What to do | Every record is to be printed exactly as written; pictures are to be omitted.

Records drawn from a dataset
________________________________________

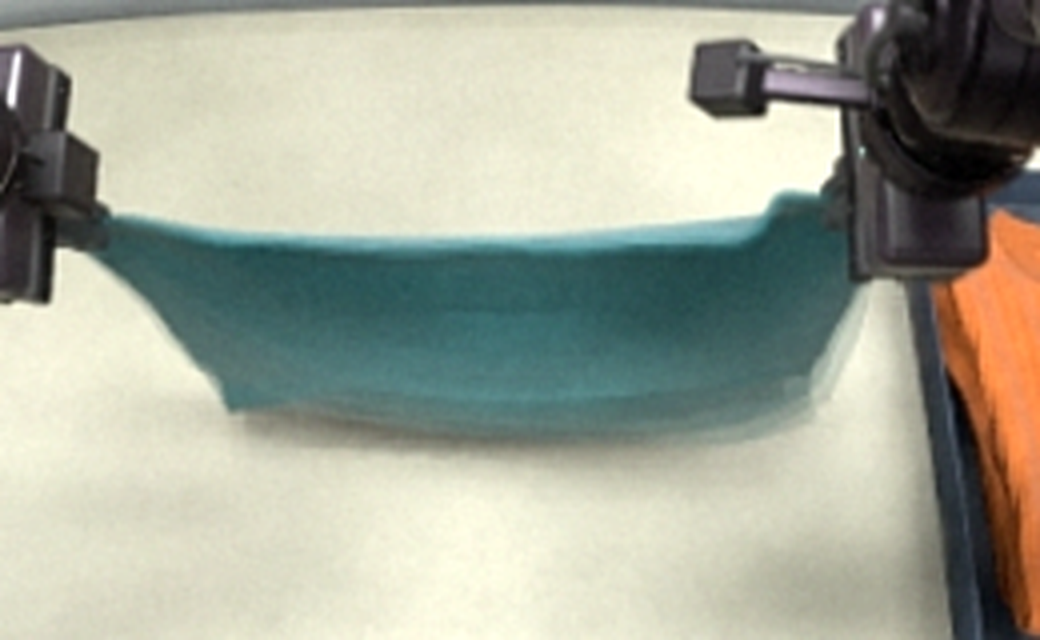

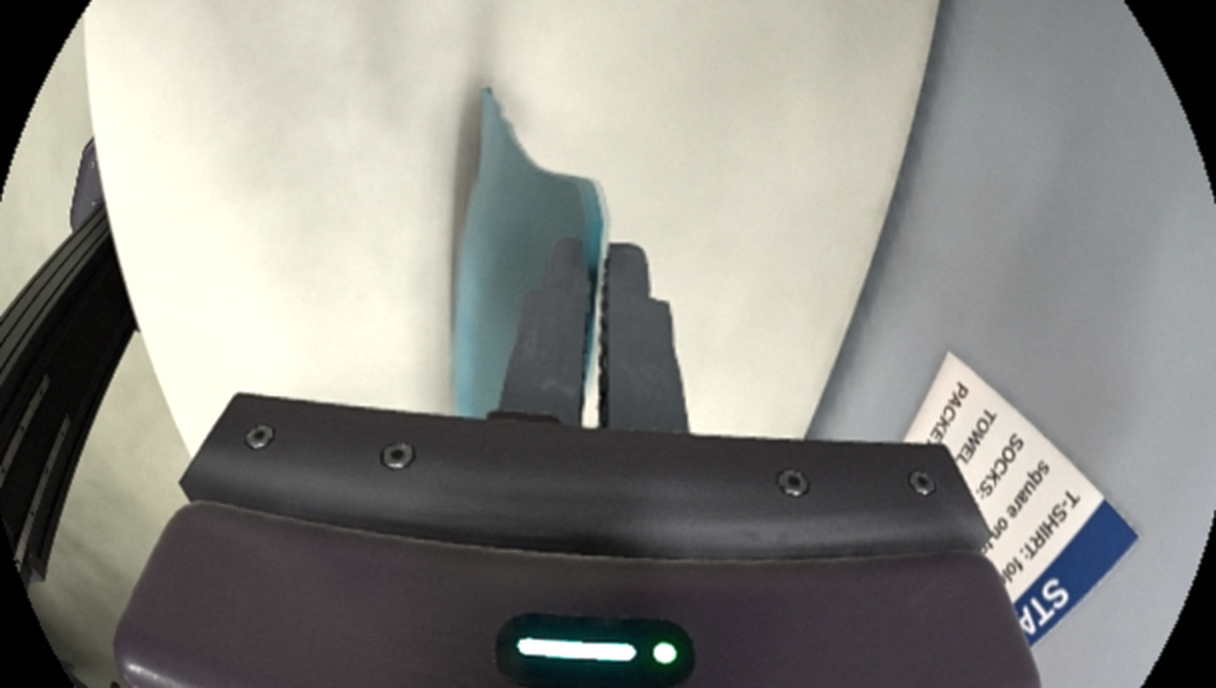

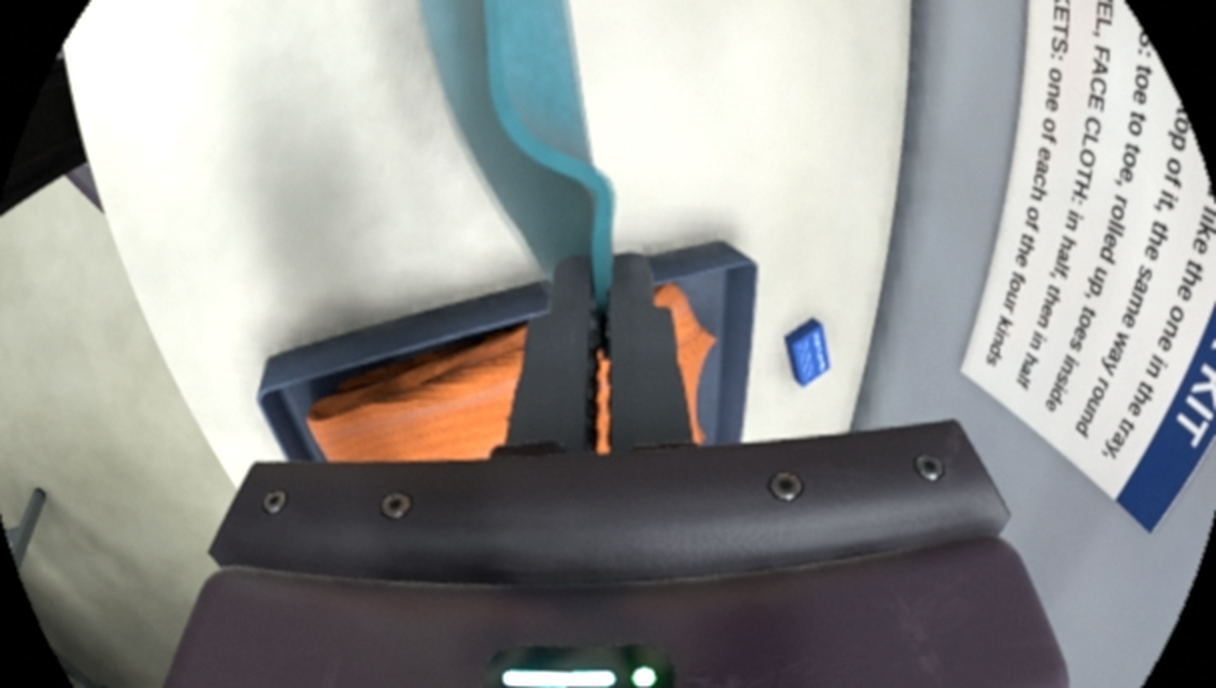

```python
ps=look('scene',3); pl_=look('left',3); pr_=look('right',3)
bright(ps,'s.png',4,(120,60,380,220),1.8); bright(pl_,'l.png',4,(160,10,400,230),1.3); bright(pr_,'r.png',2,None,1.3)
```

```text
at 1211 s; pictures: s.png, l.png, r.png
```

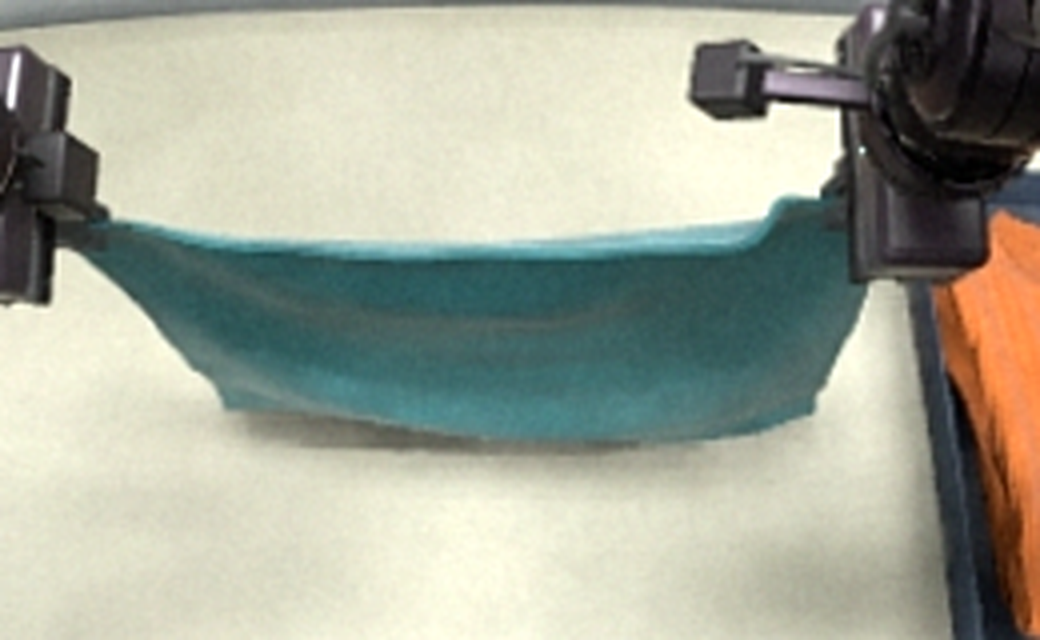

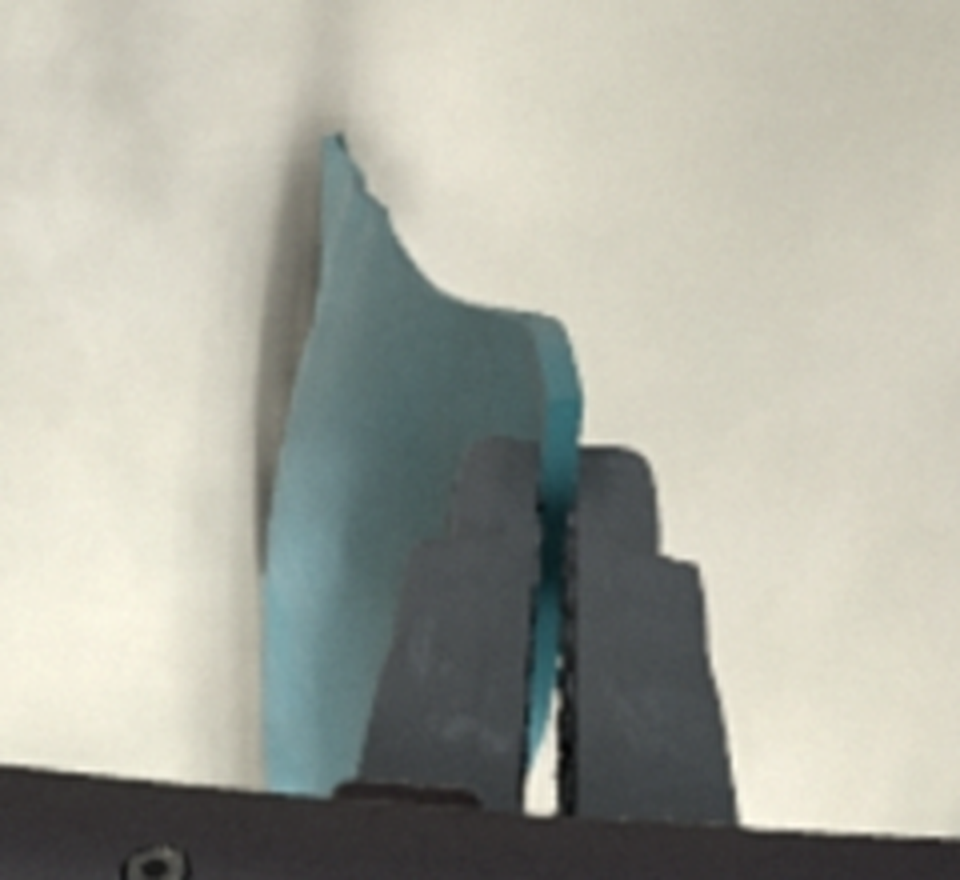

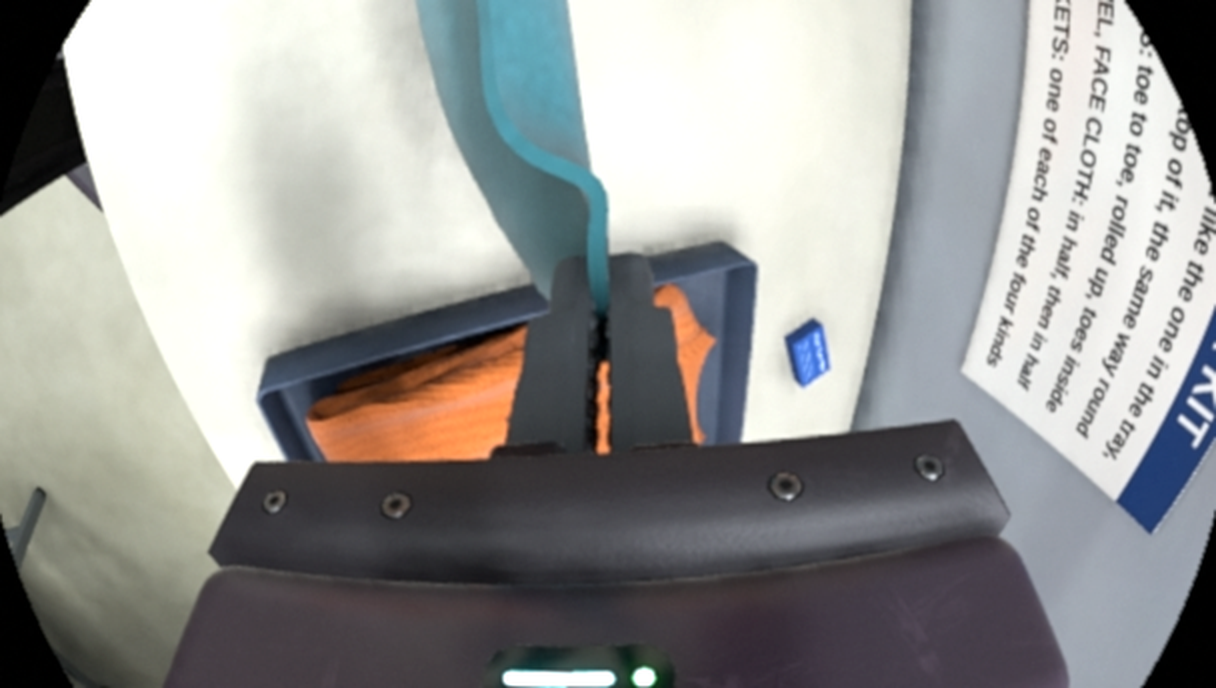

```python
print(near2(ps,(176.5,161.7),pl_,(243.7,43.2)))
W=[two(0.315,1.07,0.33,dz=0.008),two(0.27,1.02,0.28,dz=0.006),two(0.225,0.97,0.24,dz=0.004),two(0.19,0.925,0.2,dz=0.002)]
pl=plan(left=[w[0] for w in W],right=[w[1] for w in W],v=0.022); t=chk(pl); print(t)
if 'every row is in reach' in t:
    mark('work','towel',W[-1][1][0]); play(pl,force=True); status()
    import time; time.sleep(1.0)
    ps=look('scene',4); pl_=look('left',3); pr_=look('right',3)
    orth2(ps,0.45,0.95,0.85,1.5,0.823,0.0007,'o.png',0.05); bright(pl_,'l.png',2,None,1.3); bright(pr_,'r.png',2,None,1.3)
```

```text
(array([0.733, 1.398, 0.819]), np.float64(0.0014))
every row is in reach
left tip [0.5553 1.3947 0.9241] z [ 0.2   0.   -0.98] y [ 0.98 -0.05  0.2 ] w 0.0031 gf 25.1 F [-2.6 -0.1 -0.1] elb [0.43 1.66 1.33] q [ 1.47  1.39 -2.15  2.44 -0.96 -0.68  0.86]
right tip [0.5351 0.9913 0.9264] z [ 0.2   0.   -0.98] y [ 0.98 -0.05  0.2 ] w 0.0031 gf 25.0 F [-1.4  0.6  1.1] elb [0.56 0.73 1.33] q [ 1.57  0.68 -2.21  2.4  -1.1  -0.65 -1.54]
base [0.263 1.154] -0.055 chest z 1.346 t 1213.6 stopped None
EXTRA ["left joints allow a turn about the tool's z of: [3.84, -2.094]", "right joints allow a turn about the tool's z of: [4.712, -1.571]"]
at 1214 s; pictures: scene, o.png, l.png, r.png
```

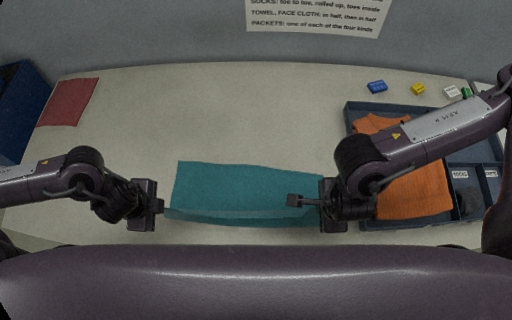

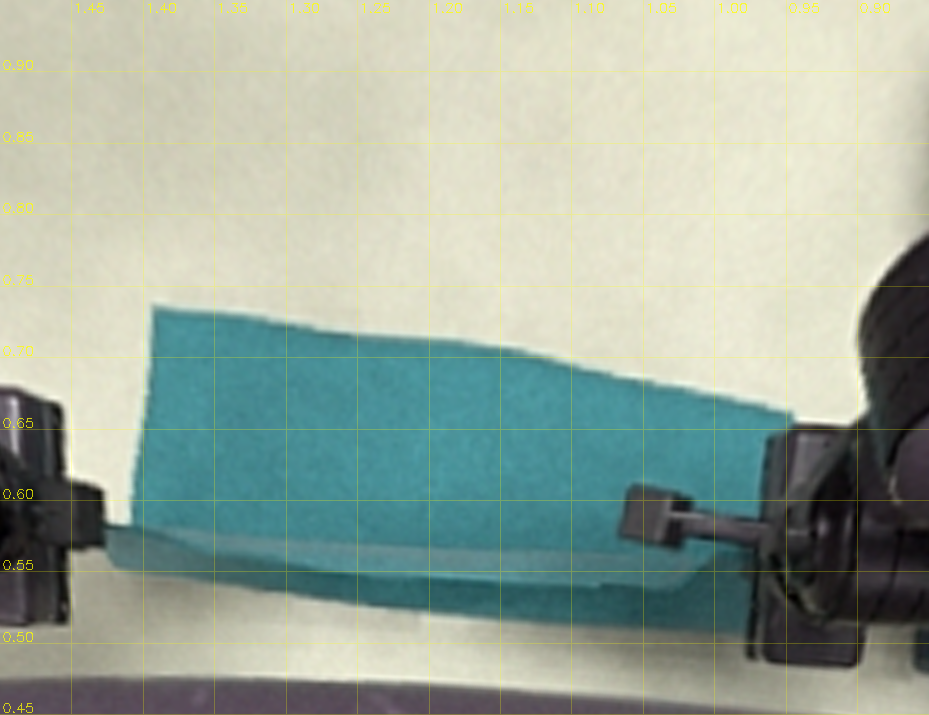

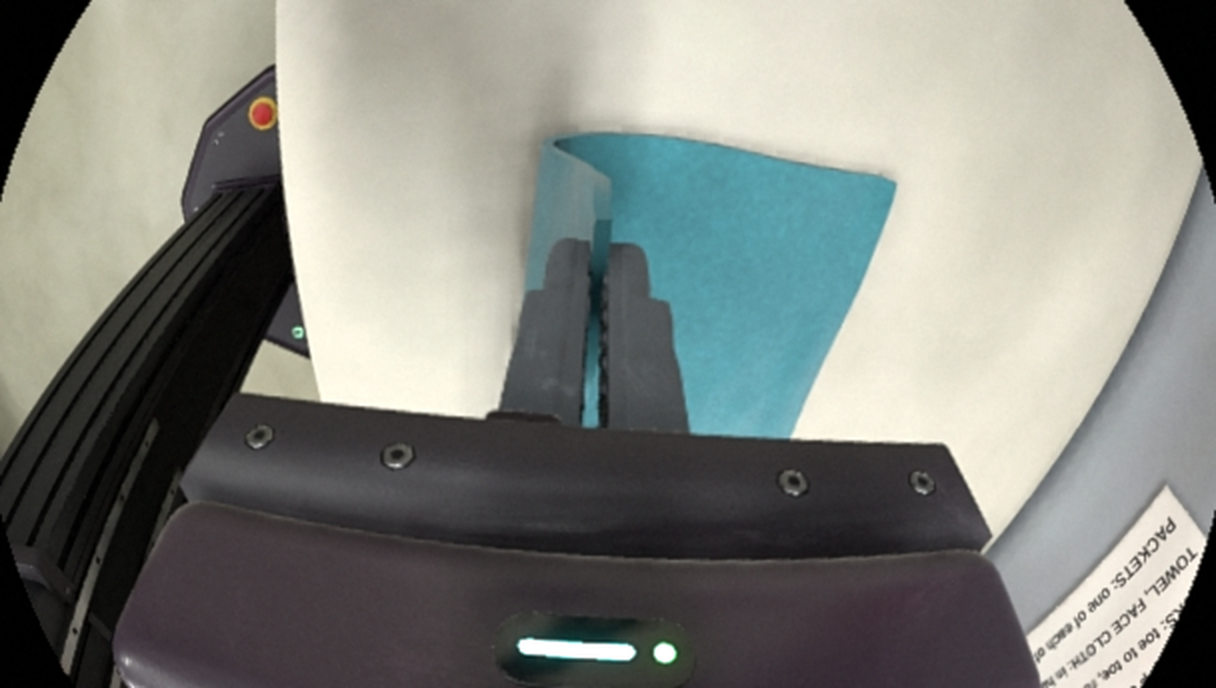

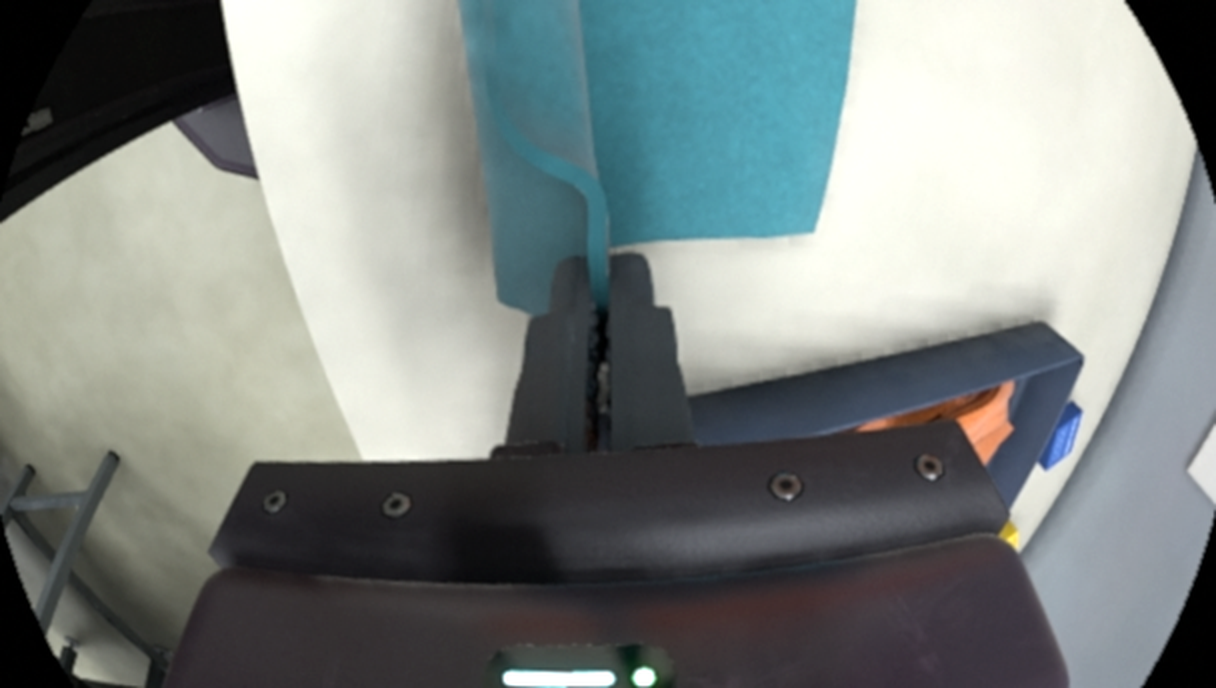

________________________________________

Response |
```python
ps=look('scene',3); pl_=look('left',3); pr_=look('right',3)
bright(ps,'s.png',4,(120,60,380,220),1.8); bright(pl_,'l.png',4,(160,10,400,230),1.3); bright(pr_,'r.png',2,None,1.3)
```

```text
at 1211 s; pictures: s.png, l.png, r.png
```




```python
print(near2(ps,(176.5,161.7),pl_,(243.7,43.2)))
W=[two(0.315,1.07,0.33,dz=0.008),two(0.27,1.02,0.28,dz=0.006),two(0.225,0.97,0.24,dz=0.004),two(0.19,0.925,0.2,dz=0.002)]
pl=plan(left=[w[0] for w in W],right=[w[1] for w in W],v=0.022); t=chk(pl); print(t)
if 'every row is in reach' in t:
    mark('work','towel',W[-1][1][0]); play(pl,force=True); status()
    import time; time.sleep(1.0)
    ps=look('scene',4); pl_=look('left',3); pr_=look('right',3)
    orth2(ps,0.45,0.95,0.85,1.5,0.823,0.0007,'o.png',0.05); bright(pl_,'l.png',2,None,1.3); bright(pr_,'r.png',2,None,1.3)
```

```text
(array([0.733, 1.398, 0.819]), np.float64(0.0014))
every row is in reach
left tip [0.5553 1.3947 0.9241] z [ 0.2   0.   -0.98] y [ 0.98 -0.05  0.2 ] w 0.0031 gf 25.1 F [-2.6 -0.1 -0.1] elb [0.43 1.66 1.33] q [ 1.47  1.39 -2.15  2.44 -0.96 -0.68  0.86]
right tip [0.5351 0.9913 0.9264] z [ 0.2   0.   -0.98] y [ 0.98 -0.05  0.2 ] w 0.0031 gf 25.0 F [-1.4  0.6  1.1] elb [0.56 0.73 1.33] q [ 1.57  0.68 -2.21  2.4  -1.1  -0.65 -1.54]
base [0.263 1.154] -0.055 chest z 1.346 t 1213.6 stopped None
EXTRA ["left joints allow a turn about the tool's z of: [3.84, -2.094]", "right joints allow a turn about the tool's z of: [4.712, -1.571]"]
at 1214 s; pictures: scene, o.png, l.png, r.png
```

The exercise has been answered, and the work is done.